Meantime, we see Tina Fey—I mean Zoe—acting badass, and we also get a flash-sideways version of Ilana looking moneyed and gorgeous.

And then, finally, one great Lost moment, one that reminded me of the early seasons: Kate convincing Claire not to be so nuts. Kate senses that the best way to appeal to Claire is to emphasize what they have shared: a son. “So please come with us,” Kate says. “Just come home.” Call me sentimental, but that line got to me.

And at long last, Sun and Jin got back together. The very act of it reinstated Sun’s ability to speak English. I could say more about their reunion, but it was so inevitable—and it took so frigging long—that I think it goes better unremarked upon.

With that …

Department of Awesome Lines, Part I:

Sawyer: “Who the hell is Annakin Anakin?”

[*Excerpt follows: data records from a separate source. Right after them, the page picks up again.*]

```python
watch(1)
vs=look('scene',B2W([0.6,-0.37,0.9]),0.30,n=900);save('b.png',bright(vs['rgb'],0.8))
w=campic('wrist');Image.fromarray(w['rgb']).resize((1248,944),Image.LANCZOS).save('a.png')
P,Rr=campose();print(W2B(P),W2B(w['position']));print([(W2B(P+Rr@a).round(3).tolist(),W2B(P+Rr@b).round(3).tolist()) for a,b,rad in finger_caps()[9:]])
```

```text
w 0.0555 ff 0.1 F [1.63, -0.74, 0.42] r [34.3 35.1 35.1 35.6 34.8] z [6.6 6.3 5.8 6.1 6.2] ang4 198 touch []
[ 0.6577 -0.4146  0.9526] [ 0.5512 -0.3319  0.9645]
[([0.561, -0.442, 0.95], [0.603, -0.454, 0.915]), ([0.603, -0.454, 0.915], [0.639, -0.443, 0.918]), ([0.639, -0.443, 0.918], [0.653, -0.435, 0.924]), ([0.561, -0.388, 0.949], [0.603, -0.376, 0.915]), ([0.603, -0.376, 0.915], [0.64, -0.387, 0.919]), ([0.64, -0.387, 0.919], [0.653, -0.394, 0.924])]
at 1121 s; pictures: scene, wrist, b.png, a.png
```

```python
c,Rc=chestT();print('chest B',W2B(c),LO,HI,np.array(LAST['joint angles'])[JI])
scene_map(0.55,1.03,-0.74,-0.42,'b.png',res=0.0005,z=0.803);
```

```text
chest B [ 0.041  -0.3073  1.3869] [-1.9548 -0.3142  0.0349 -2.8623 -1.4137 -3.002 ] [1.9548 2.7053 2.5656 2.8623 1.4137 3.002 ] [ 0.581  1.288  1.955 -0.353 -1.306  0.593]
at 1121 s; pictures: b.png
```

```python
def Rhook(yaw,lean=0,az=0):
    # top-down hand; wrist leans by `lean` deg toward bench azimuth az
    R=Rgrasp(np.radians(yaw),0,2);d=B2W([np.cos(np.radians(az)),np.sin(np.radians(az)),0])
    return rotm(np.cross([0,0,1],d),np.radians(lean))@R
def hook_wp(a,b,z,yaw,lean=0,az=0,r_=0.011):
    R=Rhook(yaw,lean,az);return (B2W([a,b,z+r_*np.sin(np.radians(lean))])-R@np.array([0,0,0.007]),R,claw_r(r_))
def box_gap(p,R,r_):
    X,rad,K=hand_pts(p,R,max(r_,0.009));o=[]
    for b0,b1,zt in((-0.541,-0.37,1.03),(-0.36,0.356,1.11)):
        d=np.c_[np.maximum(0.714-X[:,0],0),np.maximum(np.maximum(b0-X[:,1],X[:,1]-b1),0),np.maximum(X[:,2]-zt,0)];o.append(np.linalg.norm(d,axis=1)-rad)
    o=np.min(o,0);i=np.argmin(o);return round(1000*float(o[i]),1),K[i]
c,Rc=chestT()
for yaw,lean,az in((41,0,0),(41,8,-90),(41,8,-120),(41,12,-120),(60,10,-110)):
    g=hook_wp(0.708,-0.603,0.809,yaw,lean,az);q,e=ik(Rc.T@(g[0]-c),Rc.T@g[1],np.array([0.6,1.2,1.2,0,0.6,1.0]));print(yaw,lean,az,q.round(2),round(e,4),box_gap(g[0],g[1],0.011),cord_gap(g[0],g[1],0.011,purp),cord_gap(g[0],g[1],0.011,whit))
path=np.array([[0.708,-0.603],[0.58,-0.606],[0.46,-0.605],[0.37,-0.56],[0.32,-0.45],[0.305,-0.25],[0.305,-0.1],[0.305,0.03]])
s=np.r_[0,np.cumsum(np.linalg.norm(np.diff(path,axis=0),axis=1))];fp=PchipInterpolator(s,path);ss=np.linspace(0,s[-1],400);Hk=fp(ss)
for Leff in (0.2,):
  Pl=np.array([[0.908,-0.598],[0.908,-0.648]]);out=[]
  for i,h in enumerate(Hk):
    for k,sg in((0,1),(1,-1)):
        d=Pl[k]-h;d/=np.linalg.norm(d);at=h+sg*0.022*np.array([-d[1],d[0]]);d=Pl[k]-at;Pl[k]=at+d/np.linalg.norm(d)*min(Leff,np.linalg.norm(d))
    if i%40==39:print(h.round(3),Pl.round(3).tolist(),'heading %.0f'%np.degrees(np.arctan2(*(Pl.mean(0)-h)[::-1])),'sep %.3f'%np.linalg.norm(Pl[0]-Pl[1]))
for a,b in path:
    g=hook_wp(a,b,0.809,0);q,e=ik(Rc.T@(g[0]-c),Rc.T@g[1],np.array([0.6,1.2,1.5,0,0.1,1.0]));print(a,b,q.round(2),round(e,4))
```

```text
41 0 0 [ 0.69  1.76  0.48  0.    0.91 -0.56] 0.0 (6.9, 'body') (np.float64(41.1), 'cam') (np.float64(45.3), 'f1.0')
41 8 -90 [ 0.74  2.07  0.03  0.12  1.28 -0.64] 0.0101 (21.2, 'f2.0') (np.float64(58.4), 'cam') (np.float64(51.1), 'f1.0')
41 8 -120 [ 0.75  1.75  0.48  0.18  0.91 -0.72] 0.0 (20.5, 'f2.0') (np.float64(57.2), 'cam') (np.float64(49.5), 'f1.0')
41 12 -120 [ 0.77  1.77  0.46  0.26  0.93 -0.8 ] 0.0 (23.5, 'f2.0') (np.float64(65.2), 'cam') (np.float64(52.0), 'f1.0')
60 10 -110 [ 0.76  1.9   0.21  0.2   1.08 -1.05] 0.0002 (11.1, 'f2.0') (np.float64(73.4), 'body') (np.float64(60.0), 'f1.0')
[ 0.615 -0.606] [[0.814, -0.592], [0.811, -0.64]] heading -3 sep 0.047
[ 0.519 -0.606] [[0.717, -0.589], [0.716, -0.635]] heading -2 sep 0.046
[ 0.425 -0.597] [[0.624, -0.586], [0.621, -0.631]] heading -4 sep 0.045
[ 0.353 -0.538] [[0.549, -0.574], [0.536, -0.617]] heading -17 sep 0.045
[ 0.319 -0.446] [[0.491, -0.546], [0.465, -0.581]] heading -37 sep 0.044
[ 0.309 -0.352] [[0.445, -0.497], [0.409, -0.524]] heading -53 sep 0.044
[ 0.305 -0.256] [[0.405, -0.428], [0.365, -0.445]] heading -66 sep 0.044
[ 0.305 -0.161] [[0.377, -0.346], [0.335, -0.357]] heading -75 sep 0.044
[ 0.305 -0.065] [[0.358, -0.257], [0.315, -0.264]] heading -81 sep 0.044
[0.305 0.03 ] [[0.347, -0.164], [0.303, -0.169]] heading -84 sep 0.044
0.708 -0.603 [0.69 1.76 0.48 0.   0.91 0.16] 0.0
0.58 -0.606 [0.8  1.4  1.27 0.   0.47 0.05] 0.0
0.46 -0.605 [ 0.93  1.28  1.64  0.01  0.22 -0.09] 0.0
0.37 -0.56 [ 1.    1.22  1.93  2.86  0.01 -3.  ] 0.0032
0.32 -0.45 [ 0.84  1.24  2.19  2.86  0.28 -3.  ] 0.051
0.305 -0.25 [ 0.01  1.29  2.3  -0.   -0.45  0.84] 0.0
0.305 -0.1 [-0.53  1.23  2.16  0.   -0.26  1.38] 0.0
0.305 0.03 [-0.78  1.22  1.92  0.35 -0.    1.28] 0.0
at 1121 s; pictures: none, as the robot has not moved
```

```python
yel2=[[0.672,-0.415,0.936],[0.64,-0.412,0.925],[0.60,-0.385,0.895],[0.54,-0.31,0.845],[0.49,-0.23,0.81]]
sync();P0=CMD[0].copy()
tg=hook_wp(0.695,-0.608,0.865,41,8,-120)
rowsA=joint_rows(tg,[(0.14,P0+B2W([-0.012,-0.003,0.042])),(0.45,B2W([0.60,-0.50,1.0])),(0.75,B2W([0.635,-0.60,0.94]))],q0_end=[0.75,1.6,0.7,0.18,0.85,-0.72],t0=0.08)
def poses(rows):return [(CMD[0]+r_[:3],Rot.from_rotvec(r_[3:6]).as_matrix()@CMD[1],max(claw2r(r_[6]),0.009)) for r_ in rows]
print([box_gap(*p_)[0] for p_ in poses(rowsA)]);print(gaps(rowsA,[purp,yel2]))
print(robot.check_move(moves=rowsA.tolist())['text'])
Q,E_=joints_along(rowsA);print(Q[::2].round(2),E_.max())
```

Department of Awesome Lines, Part II:

Hurley to an unbathed, wild-eyed Claire: “You look great.”

Department of Awesome Lines, Part III:

Sawyer calling Lapidus “the pilot who looks like he stepped off the set of a Burt Reynolds movie.”

And finally, a light hail of bullets:

• Now that all the pieces are in place, will the black/white chess game finally begin in the next episode, or we will get more character exposition?

• Sayid is faking, right?

• It was suggested last year that Lapidus might be a candidate. That seems highly unlikely, but are the producers just keeping him around so he could possibly fly that plane off the island? I do think Jeff Fahey has done a remarkably wry job of playing the Lapidus character, but is he just around for laughs at this point?

• What will the final Jack-Locke confrontation look like? Who will initiate it? And does it result in Jack becoming a Jacob-like figure?

• What role will David, Aaron, and the other kids play in the finale?

• Will Claire ever get to wash her hair?

• Where are Ben and Miles and Richard?

• What does the finale setup look like? It seems clear that the flash-sideways Losties will all end up at the hospital, but why?